Джилл неторопливо направилась к Жанне Юган, намереваясь расспросить ее, что она имела в виду, называя себя послушницей Пискатора. Однако дорогу ей преградил де Бержерак. Теперь он широко улыбался.
— Ах, миз Галбирра! Я еще раз должен испросить у вас прощения за тот печальный инцидент. Виновник моего непростительного поведения — алкоголь. Я надеюсь, оно все же не совсем уж непростительное, но зато весьма вульгарное! Я редко выпиваю больше одной-двух унций, поскольку крайне отрицательно отношусь к состоянию, когда мой ум становится тупым. Алкоголь превращает меня в свинью, а мне не нравятся эти животные с копытами, хотя я обожаю их в нарезанном виде и жареных либо на сковороде, либо на вертеле. Но в ту ночь мы рыбачили…

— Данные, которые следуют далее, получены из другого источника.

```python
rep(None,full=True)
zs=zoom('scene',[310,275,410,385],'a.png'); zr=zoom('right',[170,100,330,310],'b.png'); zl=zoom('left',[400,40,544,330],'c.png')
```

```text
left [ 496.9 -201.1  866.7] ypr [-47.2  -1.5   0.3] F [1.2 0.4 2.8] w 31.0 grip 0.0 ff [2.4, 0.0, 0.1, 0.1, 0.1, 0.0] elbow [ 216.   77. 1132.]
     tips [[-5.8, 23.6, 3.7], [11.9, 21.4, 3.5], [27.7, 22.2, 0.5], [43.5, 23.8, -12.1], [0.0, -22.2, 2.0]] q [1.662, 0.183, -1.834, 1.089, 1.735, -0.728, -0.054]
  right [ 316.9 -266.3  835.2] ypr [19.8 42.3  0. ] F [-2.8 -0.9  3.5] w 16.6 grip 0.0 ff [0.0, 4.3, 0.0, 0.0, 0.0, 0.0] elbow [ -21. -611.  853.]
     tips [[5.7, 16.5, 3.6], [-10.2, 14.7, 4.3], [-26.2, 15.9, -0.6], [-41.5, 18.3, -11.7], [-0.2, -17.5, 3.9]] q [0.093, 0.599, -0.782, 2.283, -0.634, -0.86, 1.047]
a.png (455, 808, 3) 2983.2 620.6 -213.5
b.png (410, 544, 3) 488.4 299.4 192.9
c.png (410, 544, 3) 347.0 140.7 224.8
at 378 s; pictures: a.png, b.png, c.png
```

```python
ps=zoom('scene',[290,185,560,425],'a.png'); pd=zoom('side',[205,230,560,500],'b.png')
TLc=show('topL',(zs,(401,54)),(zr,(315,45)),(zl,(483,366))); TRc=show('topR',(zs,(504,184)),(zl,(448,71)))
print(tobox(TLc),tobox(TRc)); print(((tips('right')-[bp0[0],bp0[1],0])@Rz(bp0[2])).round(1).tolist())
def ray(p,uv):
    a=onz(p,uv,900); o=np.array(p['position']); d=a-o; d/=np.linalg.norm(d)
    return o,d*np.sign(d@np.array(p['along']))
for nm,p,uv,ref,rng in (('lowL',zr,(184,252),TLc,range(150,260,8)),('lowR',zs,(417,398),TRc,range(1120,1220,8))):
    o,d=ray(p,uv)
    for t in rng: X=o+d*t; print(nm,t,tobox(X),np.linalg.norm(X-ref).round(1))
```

— Я не видела никакого рыболовного снаряжения, — сказала Джилл.
— Оно лежало по другую сторону питающего камня. А туман был так плотен, вы же помните, мадемуазель?
— Миз.
— И мы принялись болтать о Земле, о разных странах, о людях, которых мы знали там, о друзьях, погибших или плохо кончивших, о детях, которые умерли, о том, как наши родители плохо нас понимали, о врагах, и о том, почему мы оказались здесь, ну и так далее, понимаете? Я очень разволновался, вспоминая, как там на Земле вообще, и особенно о своей кузине Маделине, и о том, как бы я поступил, будь я более зрелым и не таким наивным, как в те времена. И тогда…
— И тогда вы напились, — сказала она, стараясь сохранить на лице выражение спокойствия.
— И оскорбил вас, миз, хотя клянусь, я не был уверен, что вы женщина. Этот туман, эти мешковатые одежды плюс помрачение моего ума…
— Забудем, — сказала она. — Только… Я уверила себя, что вы никогда не простите меня, поскольку вы как бы потеряли лицо, раз женщина сбила вас с ног. Ваше самолюбие…
— Не надо жить стереотипами! — воскликнул Сирано.
— И вы совершенно правы, — сказала она. — Я ненавижу падение и тем не менее постоянно спотыкаюсь. И так часто… Ладно, большинство людей — это просто ожившие стереотипы, не так ли?
Они стояли и говорили довольно долго. Джилл попивала пурпурный напиток, чувствуя, как внутри ее все постепенно согревается. Дым марихуаны становился все гуще, и Джилл внесла в эти клубы дыма свой вклад, время от времени затягиваясь сигаретой, зажатой между пальцев. Голоса становились все громче, и все чаще звучал дружный смех. Какие-то пары танцевали, обнимая друг друга за шею и преувеличенно шаркая подошвами.